The Fintech revolution is threatening to completely disrupt conventional banking models. But for most Fintech startups, access to consumer data is still a huge challenge. In contrast, the incumbents have a wealth of transactional and behavioral data at their disposal. In the digital paradigm, the flow of data will only increase as each bank accumulates terabytes of data from a variety of external data sources.
Advanced analytics technologies can help banks leverage the abundance of data at their disposal to gain granular, real-time insights into every aspect of banking operations. These technologies empower banks to define their customers, based on their individual values, expectations, and needs, rather than aggregated demographics.
Take online and social platforms as an example. As more and more customers turn to these online communities to discuss their opinions and preferences, there is a huge opportunity for banks to turn these interactions into significant business value. For instance, sentiment analysis of social commentaries allows them to drive continuous product and service improvements. It also enables them to generate richer insights into individual customers’ life stage circumstances and personalize the banking experience to the ‘segment-of-one’. This means that banks can now personalize banking experience based on every bit of customer data, including a new addition in the family or the stated intent to purchase a new car. Big data product-matching algorithms can then help deliver products that are aligned with customer preferences, thus significantly increasing the probability of success. Banks can also leverage sentiment analysis to map customer perceptions about the competition, and use those insights to design more targeted and productive acquisition strategies.
Advanced analytics technologies have a host of significant applications across the banking value chain. Currently, the analytics conversation is still dominated by its potential for risk, fraud, and compliance management. And this is rightly so, considering that the industry loses billions to fraud, every year. Compliance norms are also getting tougher, with regulators imposing huge fines on some major banks for KYC and AML violations.
The proliferation of digital touchpoints and explosion in digital transactions is only going to exacerbate the situation. More importantly, the increasing complexity of reporting norms, amidst a zero-tolerance approach to non-compliance, will make analytics a practically indispensable part of risk and compliance management as traditional detection and control systems struggle to cope with the rigors of the digital banking business.
Advanced analytics technologies can help compliance officers take a more unified, enterprise-centric view of risk, by connecting the dots across multiple risk and compliance layers within the organization.
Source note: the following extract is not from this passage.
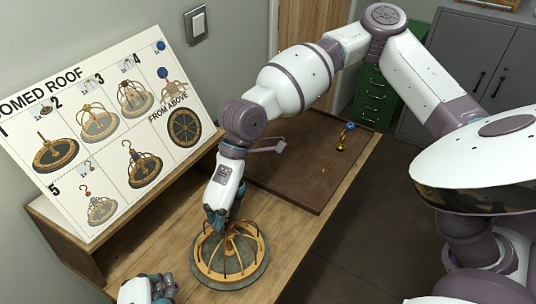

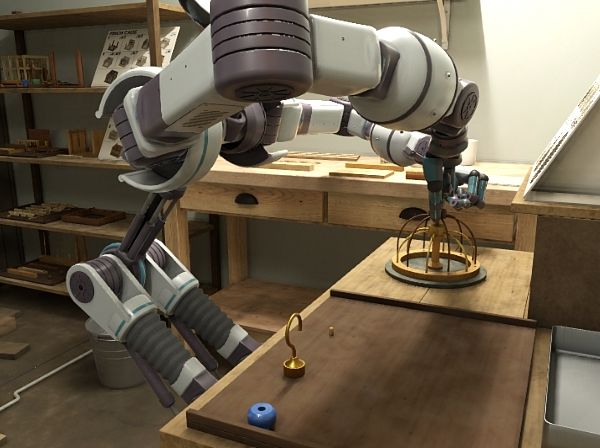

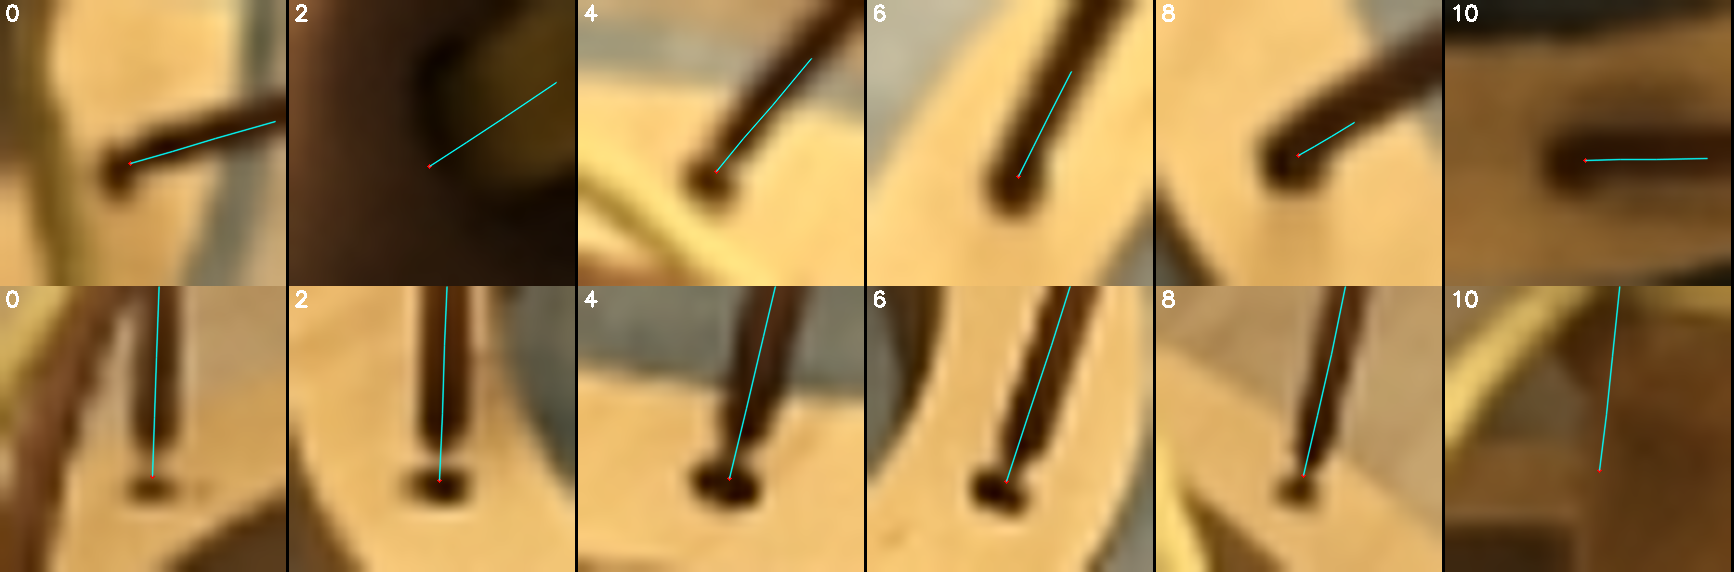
They also enable a more proactive approach to the management and mitigation of risk by extracting actionable intelligence from a range of structured and unstructured data sources. Advanced analytics tools can map financial patterns across accounts and channels in real-time, to flag suspicious activities and behaviors that deviate from the norm.
That being said, advanced analytics can drive opportunity and value in almost every banking function. Take the technology ecosystem for example. Using advanced IT operations analytics platforms, banks can now monitor and analyze application and infrastructure usage alongside performance issues across the technology landscape. Banks can enhance the returns on expensive infrastructure investments by taking an insights-based strategy to optimize capacity based on current and expected usage. A data-driven approach to technology and application management will also allow them to strengthen business outcomes and innovations.
In the era of the ‘segment-of-one’, banks can leverage big data analytics to drive tremendous contextual value throughout the customer life cycle. By looking beyond traditional structured data sets, banks can now generate more targeted customer acquisition leads. A customer’s product usage patterns can inform product development strategies and even uncover potential opportunities for up- and cross-selling. Analytics also allows banks to enhance the ROI of their marketing programs by eliminating intrusive, irrelevant, and unproductive offers.
In a time of fickle loyalties, analytics and predictive modeling techniques allow banks to constantly monitor customer satisfaction levels and predict attrition before it happens. That apart, analytics solutions can even help match acceptability and profitability across a range of possible retention offers.
As more and more customers turn to digital channels for their routine banking interactions, it is imperative to enlist every banking employee in the battle for loyalty and wallet share. This means empowering every role, however junior, with the power of analytics. When empowering employees – or indeed, any stakeholder – with analytics, the focus must be on adopting easy-to-use visualization and prediction technologies that enable them to quickly convert complex data patterns into actionable intelligence. In order to fully integrate the potential of analytics and to ensure that all employees, partners, and customers are ‘analytics-enabled’ as required, truly digital banks will increasingly turn to cloud-based, open-source technologies in the coming year.